Traditional New Year's Ornaments of Pine, Bamboo and Plum

First and foremost, I pray for health, happiness, prosperity, and stability for everyone in 2012. Last year, 2011, was a doozy. And it is behind us now. May we all learn from what transpired and move forward with humility and in balance with all that is.

Just last night I came back from a visit to my hometown of Cleveland, Ohio (the home of eternal sports-fan agony), and was moved again at the beauty of this season. The town in which I live, Kamakura, has a long history (like 900 years) and sees hundreds of thousands of visitors in the first few days of the new year. The lantern-lit path that leads to the ancient Shinto shrine Tsurugaoka  Hachimangu, frequented by the first shogun, Minamoto no Yoritomo and his descendents, is a thing of eternal beauty. Getting to see that upon my return seemed a fitting start to the new year, for which we all have great expectations. 

Like many major Shinto shrines, near the main worship area we can find a veritable wall of sake, filled with (alas, empty) taru (casks) ostensibly provided as offerings. While they serve as little more than advertising in these modern times, the Wall of Sake at this shrine boasts quite an excellent and diverse range of sake.

The Wall of Sake

Should you be feeling especially sake-spontaneous there is one single seat remaining open for the Sake Professional Course in Japan, to be held January 23 to 28, i.e. very soon. Please contact me if interested.

Warm regard, please enjoy the newsletter, and again: all the best in the coming year, 2012, the Year of the Dragon.



Every Year, It's Back to First Grade
As soon as you think you got it, it’ll hose you.

During a recent sake-pub crawl organized by a handful of brewers in
Inside the pub...
Shizuoka Prefecture, my group of ten or so stumbled, er, walked into a small establishment with a U-shaped counter. As the staff prepared the decided-upon nibbles, we found ourselves a (very happy) captive audience to Kazutaka Takashima, owner-inherit and toji-understudy of the kura making Hakuin Masamune. He was chatting on enthusiastically about his on-the-job experiences learning sake brewing from his master brewer.

As we listened, we sipped on his most recent season’s manifestation, a junmai yamahai. It was round, raisin-buttery at first, then dove-tailed by an increasingly prominent acidity. And it was awesome.

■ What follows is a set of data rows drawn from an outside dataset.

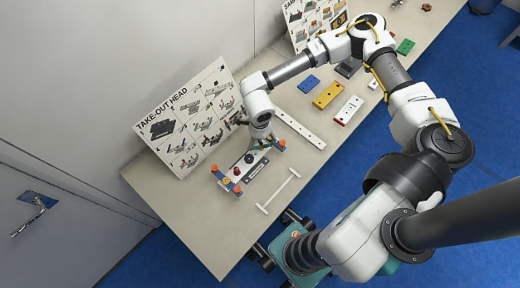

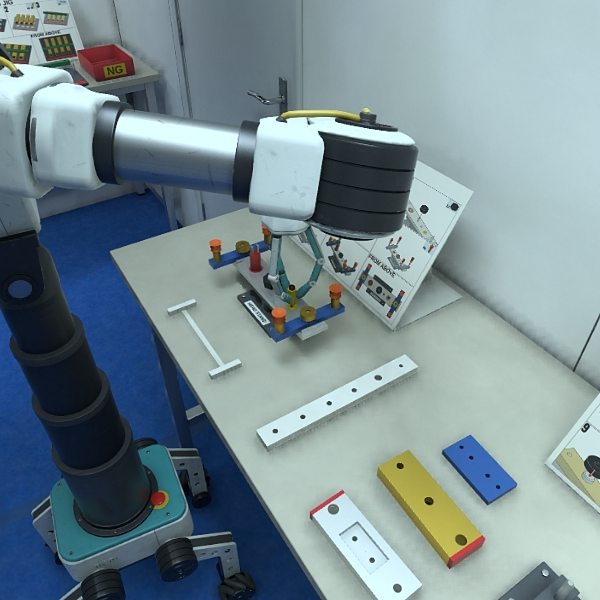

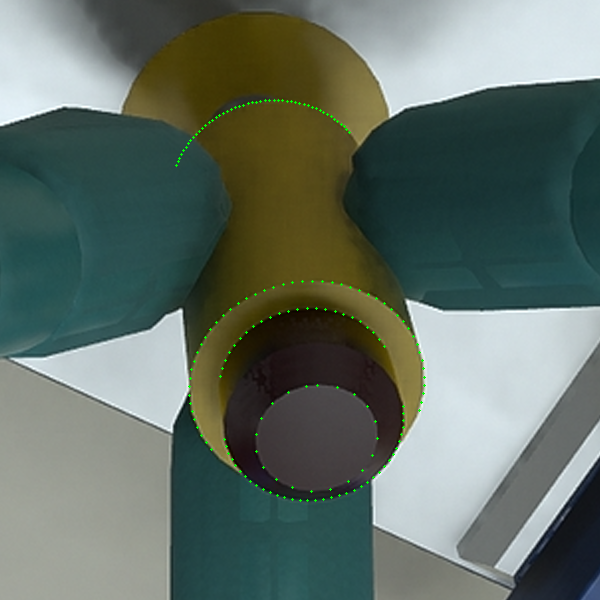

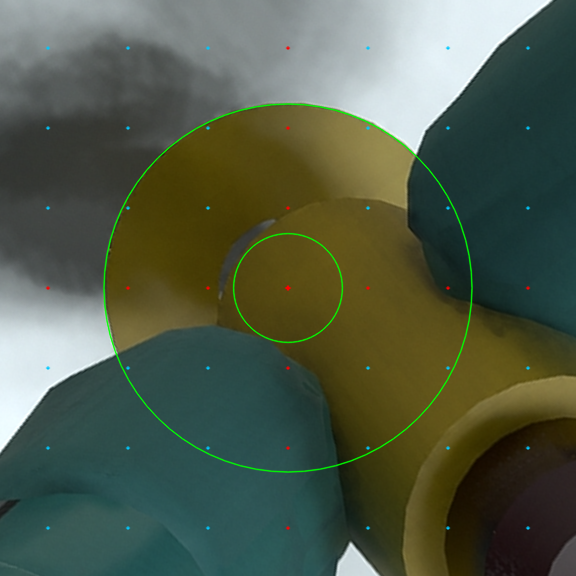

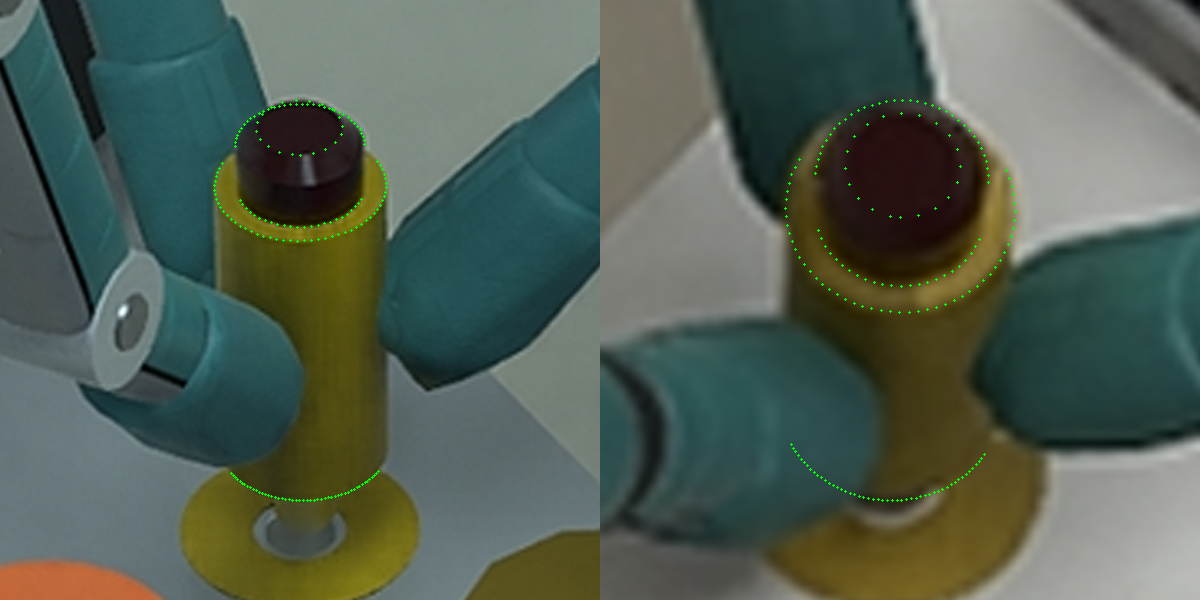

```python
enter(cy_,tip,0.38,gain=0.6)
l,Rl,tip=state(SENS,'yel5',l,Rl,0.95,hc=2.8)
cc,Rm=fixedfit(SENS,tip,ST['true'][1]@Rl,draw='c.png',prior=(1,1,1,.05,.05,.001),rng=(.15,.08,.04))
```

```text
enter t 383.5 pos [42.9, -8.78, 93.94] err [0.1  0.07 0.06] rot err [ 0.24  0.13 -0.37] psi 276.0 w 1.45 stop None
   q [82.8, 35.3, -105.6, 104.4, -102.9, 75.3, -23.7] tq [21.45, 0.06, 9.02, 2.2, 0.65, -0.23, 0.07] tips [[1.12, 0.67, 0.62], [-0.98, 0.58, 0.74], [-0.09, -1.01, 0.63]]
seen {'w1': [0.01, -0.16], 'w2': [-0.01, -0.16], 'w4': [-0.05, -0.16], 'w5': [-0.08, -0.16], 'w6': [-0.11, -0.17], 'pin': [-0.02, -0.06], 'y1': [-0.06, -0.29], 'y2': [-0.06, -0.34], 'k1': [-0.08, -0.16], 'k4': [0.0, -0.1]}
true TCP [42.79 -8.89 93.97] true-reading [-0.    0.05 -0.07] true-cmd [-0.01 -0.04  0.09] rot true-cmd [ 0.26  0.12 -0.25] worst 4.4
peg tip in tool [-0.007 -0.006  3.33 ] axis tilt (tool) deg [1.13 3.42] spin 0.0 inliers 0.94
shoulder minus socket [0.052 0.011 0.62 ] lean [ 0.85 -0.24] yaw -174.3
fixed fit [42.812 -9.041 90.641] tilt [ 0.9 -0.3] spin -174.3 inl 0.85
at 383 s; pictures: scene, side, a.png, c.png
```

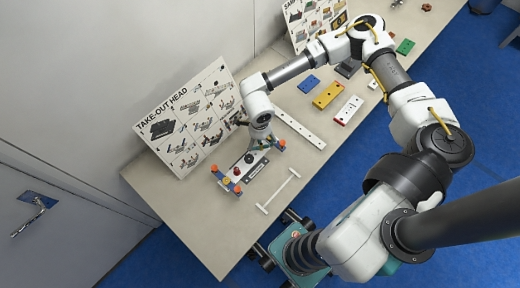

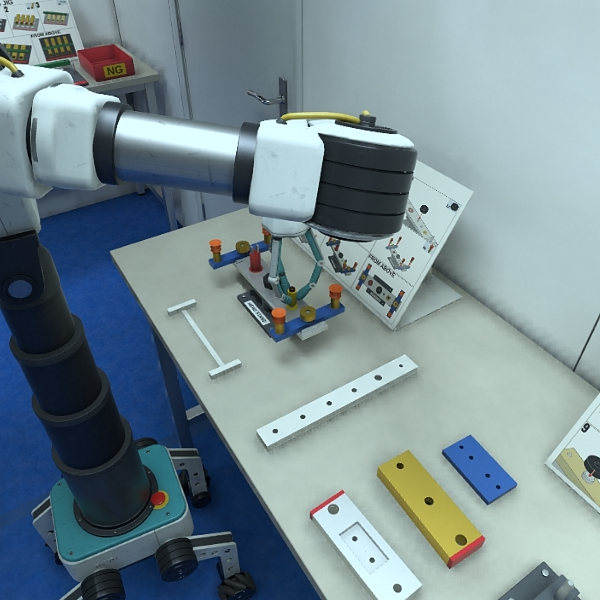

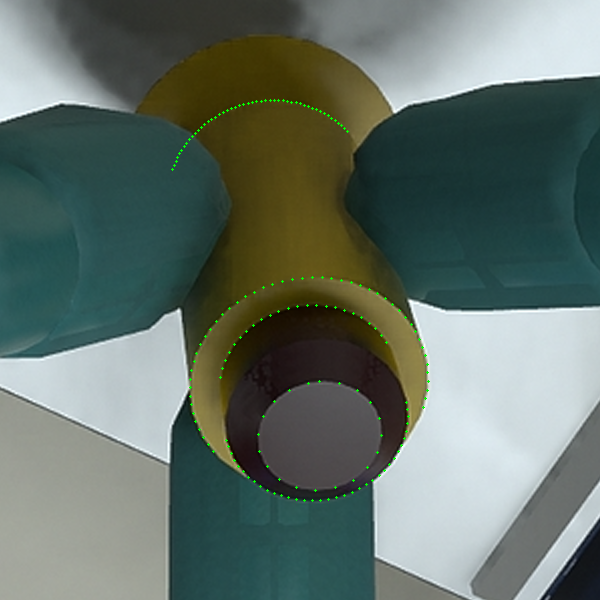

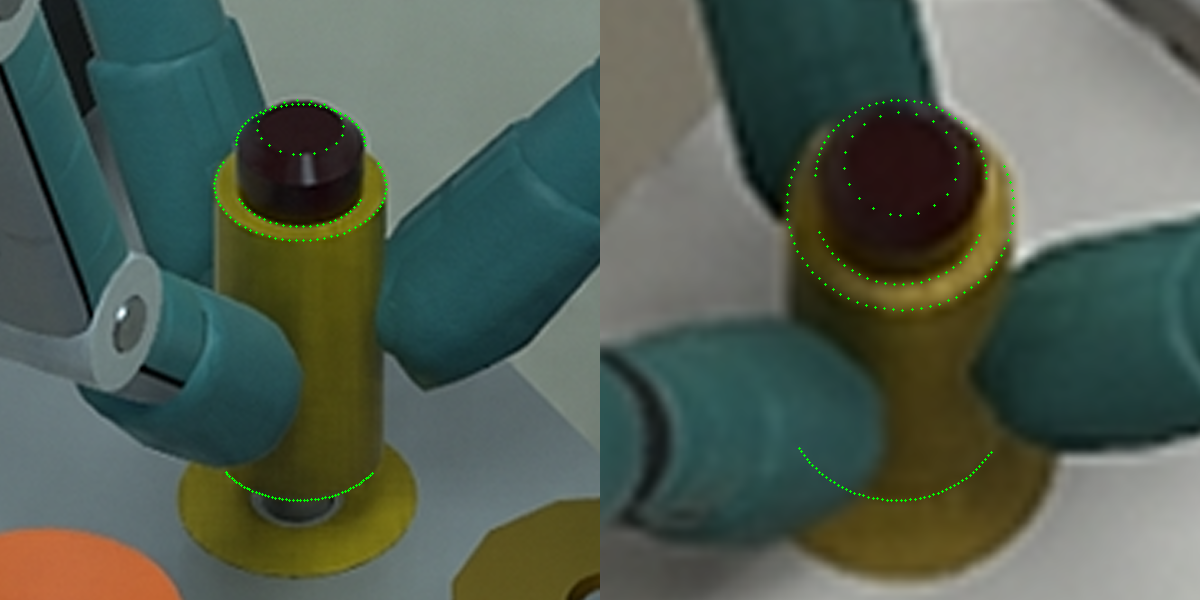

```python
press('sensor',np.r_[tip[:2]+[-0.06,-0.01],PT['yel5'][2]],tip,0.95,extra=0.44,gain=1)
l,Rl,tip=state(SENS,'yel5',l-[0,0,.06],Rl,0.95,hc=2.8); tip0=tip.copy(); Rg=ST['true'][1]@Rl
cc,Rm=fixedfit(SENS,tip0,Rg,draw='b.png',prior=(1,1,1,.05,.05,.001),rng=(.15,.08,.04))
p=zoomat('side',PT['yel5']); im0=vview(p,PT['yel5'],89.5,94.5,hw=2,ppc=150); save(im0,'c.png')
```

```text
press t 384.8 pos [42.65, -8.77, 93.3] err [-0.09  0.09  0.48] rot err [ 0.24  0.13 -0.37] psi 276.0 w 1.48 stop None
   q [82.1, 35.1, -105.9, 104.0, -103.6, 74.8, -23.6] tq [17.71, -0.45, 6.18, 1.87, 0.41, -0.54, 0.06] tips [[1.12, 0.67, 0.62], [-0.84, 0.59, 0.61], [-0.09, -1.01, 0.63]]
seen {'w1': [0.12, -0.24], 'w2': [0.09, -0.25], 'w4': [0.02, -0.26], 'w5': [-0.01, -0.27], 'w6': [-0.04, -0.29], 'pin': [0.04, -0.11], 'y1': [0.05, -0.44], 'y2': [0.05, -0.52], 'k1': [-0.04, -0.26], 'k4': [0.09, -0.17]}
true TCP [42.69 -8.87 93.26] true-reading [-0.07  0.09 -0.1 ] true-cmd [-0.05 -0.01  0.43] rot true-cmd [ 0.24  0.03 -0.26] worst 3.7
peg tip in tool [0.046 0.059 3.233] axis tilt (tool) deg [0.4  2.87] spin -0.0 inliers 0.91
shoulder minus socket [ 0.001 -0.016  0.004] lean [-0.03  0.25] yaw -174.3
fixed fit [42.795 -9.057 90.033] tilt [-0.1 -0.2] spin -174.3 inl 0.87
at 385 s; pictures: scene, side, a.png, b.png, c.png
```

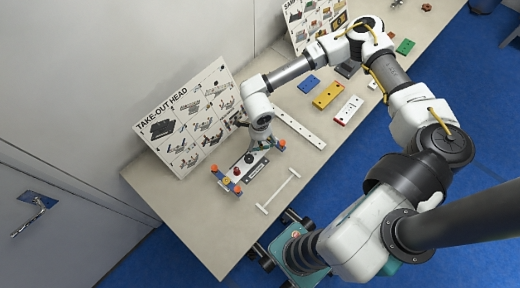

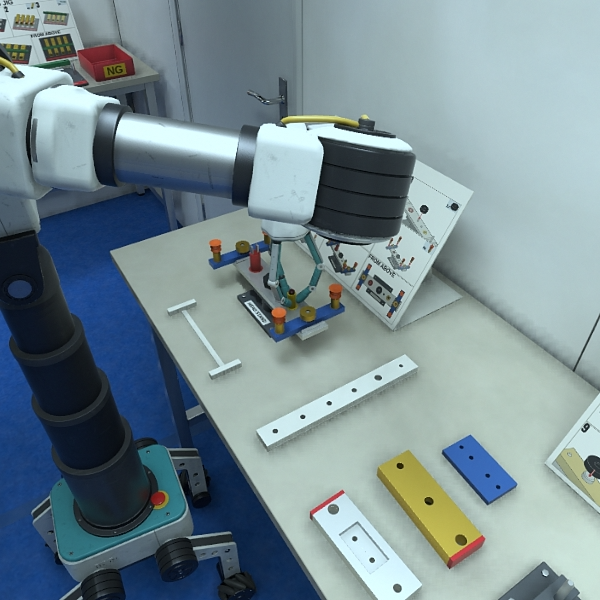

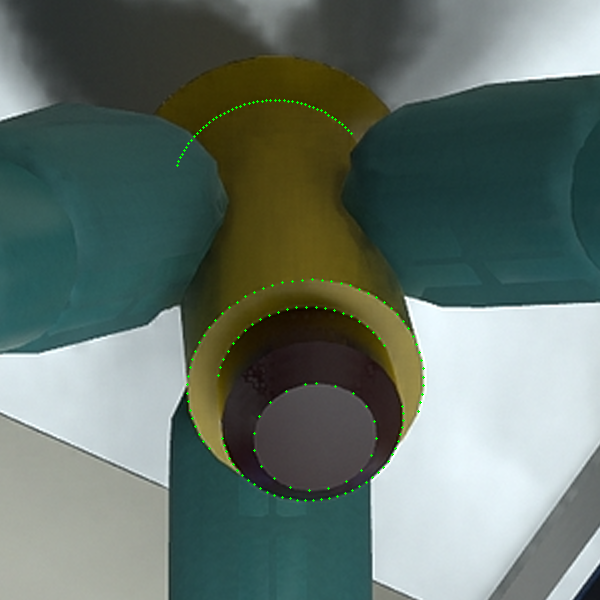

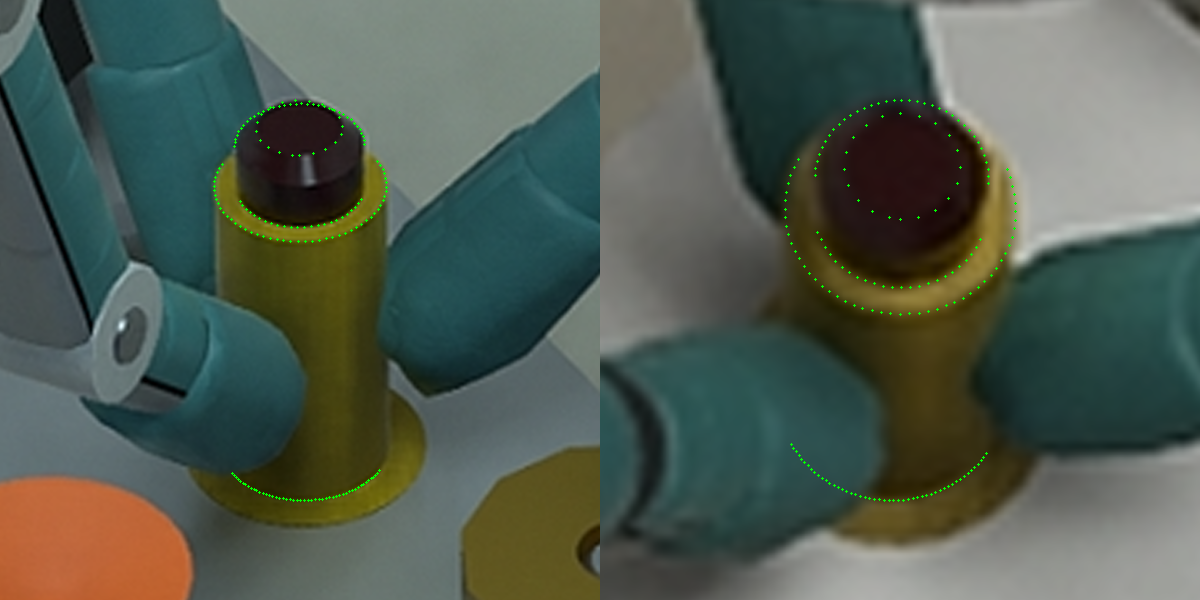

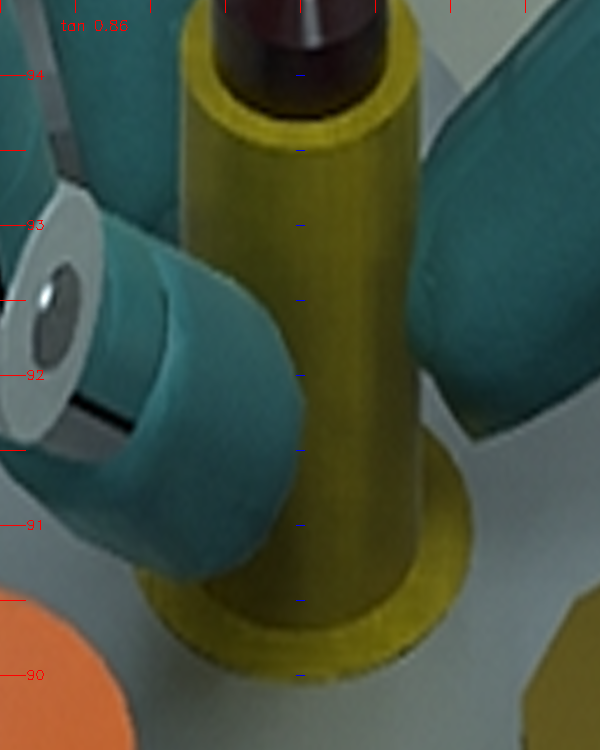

“Somehow, it came out alright this year,” he said with typical modesty. “But that don’t mean jack come next season! I’ll be starting from scratch again.”

He described how he was working toward taking the brewing reigns from the aging toji in due time. While long ago this almost never happened, owners taking over as master brewers is increasingly common in the sake world today. It only makes sense, and in today’s economic environment, almost nothing else does.

First Grade Again?!?!
“Like my toji-san says, the moment you think you understand it all, it’ll come back and bite you on the bum!” And he punctuated this statement with one commonly heard in the sake world, “Every year it is back to first grade.”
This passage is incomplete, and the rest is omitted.